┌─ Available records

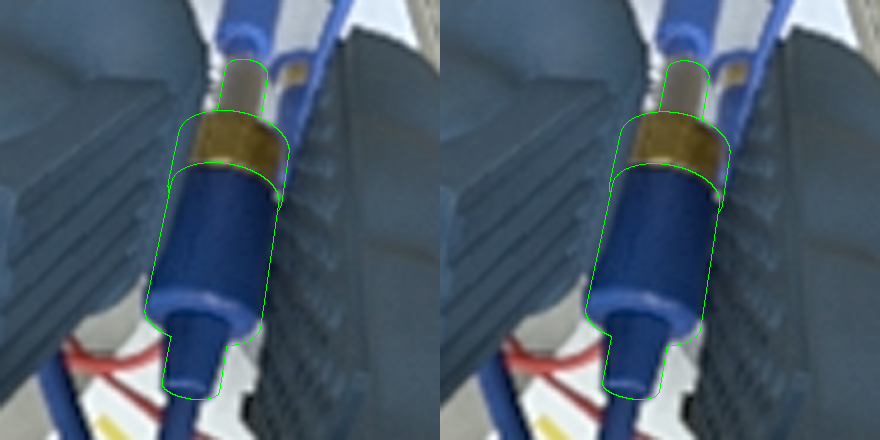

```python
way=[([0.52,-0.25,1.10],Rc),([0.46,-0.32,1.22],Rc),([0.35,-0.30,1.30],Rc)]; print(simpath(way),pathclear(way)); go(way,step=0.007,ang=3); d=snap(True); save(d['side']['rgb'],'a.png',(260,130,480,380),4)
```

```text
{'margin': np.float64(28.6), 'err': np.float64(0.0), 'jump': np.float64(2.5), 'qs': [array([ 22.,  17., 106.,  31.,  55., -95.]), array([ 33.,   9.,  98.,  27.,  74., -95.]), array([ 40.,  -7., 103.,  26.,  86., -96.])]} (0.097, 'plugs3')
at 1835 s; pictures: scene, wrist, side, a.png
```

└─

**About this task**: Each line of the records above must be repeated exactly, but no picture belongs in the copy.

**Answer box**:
```python
way=[([0.52,-0.25,1.10],Rc),([0.46,-0.32,1.22],Rc),([0.35,-0.30,1.30],Rc)]; print(simpath(way),pathclear(way)); go(way,step=0.007,ang=3); d=snap(True); save(d['side']['rgb'],'a.png',(260,130,480,380),4)
```

```text
{'margin': np.float64(28.6), 'err': np.float64(0.0), 'jump': np.float64(2.5), 'qs': [array([ 22.,  17., 106.,  31.,  55., -95.]), array([ 33.,   9.,  98.,  27.,  74., -95.]), array([ 40.,  -7., 103.,  26.,  86., -96.])]} (0.097, 'plugs3')
at 1835 s; pictures: scene, wrist, side, a.png
```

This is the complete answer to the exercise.